An exclusivity clause stops the creator from promoting competing brands during the agreed period. It is fair when narrowly defined: only the specific competing industry, a clearly limited period and reasonable additional compensation. A blanket, open-ended exclusivity without compensation is unattractive to creators and may be unenforceable.

How many revisions are usual?

Instead of “unlimited corrections”, the contract should fix a concrete number of revision rounds with deadlines – often one or two. This protects both sides: the brand gets an approval process, the creator avoids endless rework. A structured review with clear annotations speeds this step up considerably.

  • A concrete number of revisions instead of an open-ended wording
  • Deadlines per revision round
  • A clear approver on the brand side

How to structure the fee?

The fee clause should separate base fee and usage-rights fee and name the payment timing and conditions. Transparency about when payment happens builds trust, especially in a first collaboration.

On a platform like Collavo the payment status is visible across five traceable stages: approval pending → approved → scheduled → paid out → in the account. Before production a “payment secured” status (a visible escrow hold) shows that funds are committed. Payout is EUR/Stripe-bound and requires KYC and DAC7 details; a payout ETA is an expected estimate, not a guaranteed date. The transparent maths: gross − platform fee − VAT on the fee = net.

Note on payout

“Payment secured” is a visible escrow status, not a creator-controlled trust account. The protective hold is around 56 days. Records are exported DAC7-ready as PDF/CSV – there is no automatic tax filing with the authority.
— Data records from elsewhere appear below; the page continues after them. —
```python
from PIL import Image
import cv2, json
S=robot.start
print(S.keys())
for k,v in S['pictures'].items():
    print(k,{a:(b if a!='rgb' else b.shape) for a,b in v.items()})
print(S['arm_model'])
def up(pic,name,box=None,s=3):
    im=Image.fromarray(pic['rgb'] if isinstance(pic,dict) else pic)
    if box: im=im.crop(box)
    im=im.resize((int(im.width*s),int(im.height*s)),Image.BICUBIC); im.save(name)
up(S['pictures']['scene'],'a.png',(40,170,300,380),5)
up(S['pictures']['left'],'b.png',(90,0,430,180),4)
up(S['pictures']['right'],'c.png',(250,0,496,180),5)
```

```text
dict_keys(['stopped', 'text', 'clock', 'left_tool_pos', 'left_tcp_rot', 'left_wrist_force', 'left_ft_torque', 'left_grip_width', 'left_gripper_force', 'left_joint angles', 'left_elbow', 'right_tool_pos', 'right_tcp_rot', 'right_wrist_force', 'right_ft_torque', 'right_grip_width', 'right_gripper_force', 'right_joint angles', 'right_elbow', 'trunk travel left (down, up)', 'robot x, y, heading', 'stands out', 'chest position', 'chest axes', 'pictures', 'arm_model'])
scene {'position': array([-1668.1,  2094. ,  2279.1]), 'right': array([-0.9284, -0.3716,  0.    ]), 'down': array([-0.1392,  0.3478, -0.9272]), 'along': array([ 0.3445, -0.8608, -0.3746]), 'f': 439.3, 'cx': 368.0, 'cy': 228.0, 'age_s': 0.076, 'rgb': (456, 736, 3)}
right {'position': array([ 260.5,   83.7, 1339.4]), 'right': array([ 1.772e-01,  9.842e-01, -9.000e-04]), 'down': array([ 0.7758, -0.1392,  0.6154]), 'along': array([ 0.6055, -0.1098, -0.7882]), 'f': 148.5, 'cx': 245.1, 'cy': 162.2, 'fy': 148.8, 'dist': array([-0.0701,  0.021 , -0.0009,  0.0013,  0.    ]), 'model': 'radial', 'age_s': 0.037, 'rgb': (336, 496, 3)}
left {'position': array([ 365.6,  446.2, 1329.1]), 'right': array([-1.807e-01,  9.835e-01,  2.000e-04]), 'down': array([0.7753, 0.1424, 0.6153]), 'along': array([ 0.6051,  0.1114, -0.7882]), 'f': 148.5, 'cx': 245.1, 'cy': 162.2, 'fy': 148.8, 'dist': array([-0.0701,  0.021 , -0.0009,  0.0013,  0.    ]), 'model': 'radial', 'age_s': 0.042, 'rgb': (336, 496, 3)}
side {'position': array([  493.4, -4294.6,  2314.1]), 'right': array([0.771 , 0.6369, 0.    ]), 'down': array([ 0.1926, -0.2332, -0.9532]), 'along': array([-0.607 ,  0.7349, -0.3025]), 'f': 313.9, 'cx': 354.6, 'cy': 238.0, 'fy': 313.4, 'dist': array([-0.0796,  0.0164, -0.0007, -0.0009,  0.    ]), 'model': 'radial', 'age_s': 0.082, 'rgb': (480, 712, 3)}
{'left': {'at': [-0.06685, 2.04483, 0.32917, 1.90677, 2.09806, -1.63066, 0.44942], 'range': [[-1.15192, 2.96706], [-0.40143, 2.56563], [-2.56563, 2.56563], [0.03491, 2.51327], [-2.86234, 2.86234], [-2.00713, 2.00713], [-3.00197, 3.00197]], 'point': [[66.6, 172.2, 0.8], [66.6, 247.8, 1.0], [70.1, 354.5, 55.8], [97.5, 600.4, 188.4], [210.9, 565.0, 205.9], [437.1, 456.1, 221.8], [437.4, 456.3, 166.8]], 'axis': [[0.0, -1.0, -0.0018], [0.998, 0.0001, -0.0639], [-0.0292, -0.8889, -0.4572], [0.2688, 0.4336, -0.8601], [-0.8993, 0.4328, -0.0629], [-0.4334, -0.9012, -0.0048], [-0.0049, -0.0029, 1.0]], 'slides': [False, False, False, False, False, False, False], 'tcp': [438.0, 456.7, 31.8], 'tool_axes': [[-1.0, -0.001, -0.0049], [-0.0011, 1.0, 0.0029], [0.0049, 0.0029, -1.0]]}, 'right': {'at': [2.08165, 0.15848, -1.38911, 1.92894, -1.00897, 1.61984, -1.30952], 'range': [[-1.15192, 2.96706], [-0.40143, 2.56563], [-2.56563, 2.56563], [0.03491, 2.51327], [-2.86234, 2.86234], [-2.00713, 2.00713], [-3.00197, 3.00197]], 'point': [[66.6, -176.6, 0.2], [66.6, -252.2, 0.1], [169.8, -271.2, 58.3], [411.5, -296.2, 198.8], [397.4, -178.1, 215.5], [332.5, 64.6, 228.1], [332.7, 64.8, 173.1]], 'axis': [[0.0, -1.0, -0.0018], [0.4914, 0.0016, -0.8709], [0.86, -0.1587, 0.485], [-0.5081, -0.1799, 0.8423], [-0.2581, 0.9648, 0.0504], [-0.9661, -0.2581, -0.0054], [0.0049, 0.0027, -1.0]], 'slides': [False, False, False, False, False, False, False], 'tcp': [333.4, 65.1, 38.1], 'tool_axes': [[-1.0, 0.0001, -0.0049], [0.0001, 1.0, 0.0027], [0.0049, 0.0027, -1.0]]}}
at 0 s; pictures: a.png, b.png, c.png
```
How to transfer rights correctly?

Rights transfer belongs in its own clause describing the licence by platform, territory, use type and duration. Without these details it stays unclear how far the brand may use the content – with the risk of later back-payment. See the article on usage rights for detail.

Not legal advice

This overview of contract clauses is for orientation and does not replace legal review of your specific contract.

Frequently asked

How long may exclusivity last?
There is no fixed limit, but fair exclusivity is narrowly defined, time-limited and additionally compensated. Blanket, open-ended clauses without compensation are unattractive to creators. This is general information, not legal advice.
Should the number of revisions be in the contract?
Yes. A concrete number with deadlines protects both sides better than “unlimited corrections” and prevents endless rework.